Tom Logan, Founder, Chairman, and CEO, Mirion Technologies: Yeah, and as you think about that, just tagging onto what Brian said, they have three major production facilities in the U.S., Yuan. They’re building two more. These facilities require a lot of equipment that is relevant to us relating to laboratory and QC equipment like gamma spec instrumentation, radiation monitoring for area monitors and effluent, classical health physics instrumentation like survey instruments and dosimeters, dose of record for legal dosimetry, dose calibration instruments, etc. So they’re obviously a significant player. We hope to support them in the most comprehensive way possible.

Yuan Ji, Analyst, B. Riley Securities: Yeah, got it. Thanks for the additional color.

Melissa, Conference Operator: Thank you. Ladies and gentlemen, this concludes our question-and-answer session. I’ll turn the floor back to Mr. Logan for any final comments.
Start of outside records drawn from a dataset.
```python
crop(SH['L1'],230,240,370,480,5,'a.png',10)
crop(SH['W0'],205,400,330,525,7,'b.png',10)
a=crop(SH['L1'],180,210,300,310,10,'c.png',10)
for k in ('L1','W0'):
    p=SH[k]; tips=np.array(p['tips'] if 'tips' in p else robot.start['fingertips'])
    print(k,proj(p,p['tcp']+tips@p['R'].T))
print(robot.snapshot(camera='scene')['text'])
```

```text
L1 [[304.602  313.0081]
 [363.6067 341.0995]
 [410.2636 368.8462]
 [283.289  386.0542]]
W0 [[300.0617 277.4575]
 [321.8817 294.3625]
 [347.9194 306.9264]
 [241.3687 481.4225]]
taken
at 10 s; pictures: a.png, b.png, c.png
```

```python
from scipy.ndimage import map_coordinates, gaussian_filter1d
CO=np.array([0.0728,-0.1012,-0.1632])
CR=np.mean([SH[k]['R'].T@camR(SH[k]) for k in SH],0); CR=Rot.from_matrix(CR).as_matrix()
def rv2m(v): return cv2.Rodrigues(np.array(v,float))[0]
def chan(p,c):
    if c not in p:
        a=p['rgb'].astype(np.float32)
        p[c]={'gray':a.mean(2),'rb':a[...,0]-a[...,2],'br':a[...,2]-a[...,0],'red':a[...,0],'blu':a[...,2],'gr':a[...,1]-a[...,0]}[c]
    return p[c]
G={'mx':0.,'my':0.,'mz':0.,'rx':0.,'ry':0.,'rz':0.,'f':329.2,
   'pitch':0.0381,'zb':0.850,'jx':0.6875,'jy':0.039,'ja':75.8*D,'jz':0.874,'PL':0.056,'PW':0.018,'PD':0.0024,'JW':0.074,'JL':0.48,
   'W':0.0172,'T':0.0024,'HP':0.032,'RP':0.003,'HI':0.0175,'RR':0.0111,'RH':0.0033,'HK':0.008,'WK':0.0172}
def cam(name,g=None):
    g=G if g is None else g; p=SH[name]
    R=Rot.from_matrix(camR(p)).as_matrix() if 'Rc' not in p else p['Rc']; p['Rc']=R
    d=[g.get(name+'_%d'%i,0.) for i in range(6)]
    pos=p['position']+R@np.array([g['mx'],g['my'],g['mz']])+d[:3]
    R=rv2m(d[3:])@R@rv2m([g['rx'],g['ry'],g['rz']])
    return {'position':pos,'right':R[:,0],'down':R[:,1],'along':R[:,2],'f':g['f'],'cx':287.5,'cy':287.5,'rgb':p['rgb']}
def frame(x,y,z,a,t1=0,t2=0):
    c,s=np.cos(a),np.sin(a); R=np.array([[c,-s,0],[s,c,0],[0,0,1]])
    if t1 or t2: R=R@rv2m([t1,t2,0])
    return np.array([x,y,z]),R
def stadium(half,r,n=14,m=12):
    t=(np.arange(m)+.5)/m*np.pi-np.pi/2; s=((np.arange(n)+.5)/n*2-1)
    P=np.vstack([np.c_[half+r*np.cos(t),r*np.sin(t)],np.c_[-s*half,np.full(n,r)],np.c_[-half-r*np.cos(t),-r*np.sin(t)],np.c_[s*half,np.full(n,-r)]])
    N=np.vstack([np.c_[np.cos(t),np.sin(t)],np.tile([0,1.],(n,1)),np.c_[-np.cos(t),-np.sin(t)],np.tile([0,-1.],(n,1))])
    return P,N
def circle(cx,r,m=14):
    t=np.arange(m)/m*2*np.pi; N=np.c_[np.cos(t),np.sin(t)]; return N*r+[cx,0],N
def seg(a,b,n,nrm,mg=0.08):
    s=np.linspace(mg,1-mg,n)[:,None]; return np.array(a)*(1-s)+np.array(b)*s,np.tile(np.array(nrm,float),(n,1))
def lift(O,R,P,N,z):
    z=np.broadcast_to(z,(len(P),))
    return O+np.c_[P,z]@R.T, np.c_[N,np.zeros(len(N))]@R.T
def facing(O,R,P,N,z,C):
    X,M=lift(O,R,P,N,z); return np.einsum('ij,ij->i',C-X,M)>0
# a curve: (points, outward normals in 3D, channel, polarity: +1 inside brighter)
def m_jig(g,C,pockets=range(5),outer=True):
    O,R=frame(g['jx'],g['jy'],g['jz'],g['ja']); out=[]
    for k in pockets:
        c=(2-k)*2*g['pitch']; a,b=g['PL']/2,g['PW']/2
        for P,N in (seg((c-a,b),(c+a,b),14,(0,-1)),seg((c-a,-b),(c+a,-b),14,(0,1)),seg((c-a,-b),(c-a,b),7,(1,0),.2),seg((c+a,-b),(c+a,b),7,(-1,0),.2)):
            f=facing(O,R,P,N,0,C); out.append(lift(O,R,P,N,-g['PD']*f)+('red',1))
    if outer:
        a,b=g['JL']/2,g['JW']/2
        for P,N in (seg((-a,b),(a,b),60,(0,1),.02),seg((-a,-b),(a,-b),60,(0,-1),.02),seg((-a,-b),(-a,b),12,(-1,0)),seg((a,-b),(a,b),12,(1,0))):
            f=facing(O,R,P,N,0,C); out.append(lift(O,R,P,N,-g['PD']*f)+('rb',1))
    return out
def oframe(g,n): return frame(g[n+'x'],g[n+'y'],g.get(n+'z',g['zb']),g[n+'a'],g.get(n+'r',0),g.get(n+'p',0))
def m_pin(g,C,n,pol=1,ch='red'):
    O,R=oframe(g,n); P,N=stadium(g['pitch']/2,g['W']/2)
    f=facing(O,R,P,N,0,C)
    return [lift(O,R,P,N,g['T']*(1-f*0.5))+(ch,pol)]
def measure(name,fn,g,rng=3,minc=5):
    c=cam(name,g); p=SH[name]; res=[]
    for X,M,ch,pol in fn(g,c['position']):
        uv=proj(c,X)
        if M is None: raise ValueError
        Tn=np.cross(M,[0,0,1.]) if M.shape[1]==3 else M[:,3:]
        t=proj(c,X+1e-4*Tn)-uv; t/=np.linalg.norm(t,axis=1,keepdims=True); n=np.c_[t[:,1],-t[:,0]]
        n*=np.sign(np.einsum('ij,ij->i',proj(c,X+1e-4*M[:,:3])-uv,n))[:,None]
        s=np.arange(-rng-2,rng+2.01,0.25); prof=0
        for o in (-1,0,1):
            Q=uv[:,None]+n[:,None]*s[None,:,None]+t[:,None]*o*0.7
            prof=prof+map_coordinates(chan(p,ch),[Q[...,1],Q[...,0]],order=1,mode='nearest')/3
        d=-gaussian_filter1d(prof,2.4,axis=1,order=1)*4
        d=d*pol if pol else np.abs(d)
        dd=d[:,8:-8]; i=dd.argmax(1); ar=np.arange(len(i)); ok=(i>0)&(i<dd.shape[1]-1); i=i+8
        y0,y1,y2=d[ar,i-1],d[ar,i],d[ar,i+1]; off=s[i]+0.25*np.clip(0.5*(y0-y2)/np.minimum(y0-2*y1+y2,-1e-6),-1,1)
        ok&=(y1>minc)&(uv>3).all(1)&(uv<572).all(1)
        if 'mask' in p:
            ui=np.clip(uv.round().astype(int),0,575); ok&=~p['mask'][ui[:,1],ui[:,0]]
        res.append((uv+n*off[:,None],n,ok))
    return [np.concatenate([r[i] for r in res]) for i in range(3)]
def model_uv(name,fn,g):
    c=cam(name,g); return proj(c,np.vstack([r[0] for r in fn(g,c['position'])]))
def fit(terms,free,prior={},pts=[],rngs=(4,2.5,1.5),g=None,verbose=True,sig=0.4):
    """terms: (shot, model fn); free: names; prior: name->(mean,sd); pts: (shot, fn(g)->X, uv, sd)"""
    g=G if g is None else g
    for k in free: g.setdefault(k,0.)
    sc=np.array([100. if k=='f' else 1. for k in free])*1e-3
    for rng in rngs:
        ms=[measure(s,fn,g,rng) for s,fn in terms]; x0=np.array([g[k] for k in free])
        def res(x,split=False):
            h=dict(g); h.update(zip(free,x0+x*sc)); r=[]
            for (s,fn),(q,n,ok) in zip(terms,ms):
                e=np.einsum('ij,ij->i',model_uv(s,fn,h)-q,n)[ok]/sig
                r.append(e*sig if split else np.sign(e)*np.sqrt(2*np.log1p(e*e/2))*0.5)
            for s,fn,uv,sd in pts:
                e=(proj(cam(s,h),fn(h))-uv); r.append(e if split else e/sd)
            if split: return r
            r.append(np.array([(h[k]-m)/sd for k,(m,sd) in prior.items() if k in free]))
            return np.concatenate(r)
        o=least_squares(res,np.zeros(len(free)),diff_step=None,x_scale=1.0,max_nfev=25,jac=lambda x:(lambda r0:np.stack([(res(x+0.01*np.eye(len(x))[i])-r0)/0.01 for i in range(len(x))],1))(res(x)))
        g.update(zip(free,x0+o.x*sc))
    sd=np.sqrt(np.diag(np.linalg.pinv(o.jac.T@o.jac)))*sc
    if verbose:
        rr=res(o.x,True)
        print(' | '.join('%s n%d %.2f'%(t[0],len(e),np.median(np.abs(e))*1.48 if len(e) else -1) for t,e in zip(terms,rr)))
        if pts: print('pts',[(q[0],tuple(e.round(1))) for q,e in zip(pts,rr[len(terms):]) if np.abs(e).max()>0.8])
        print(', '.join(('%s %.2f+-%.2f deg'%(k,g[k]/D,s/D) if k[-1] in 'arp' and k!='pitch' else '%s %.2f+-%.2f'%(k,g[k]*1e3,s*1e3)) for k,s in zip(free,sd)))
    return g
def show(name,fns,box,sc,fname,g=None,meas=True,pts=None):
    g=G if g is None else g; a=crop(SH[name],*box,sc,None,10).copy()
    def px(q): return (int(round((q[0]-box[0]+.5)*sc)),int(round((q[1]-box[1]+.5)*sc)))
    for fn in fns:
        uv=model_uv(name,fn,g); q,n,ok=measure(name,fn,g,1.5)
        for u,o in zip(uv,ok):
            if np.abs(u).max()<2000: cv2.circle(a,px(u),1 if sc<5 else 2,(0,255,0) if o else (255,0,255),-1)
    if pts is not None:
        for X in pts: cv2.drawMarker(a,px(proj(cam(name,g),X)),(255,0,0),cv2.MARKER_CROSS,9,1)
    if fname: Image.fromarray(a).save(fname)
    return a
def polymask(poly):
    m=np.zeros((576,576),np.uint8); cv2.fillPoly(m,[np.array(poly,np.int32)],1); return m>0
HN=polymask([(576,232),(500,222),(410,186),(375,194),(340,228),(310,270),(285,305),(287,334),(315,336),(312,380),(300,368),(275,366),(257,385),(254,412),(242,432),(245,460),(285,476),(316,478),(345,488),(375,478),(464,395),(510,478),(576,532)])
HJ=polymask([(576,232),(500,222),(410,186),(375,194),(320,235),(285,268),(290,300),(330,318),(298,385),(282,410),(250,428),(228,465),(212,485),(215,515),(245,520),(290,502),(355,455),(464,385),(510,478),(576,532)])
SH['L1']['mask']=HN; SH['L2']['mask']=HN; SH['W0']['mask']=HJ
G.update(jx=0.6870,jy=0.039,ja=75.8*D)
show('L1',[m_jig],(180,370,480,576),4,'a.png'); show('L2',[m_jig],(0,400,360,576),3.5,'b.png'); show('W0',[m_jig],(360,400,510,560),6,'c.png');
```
Tom Logan, Founder, Chairman, and CEO, Mirion Technologies: Ladies and gentlemen, thank you for listening in today. Again, we’re excited about ending what has been a really important year for Mirion overall in terms of our continued strategic evolution as a business, in terms of key operational and financial milestones that we’ve articulated. But more fundamentally, we continue to be very constructive about vertical market dynamics, about our capabilities overall. So we’ll look forward to sharing the journey with you over the upcoming quarters and wish you all well. Thank you very much.

Melissa, Conference Operator: Thank you. This concludes today’s conference. You may disconnect your lines at this time. Thank you for your participation.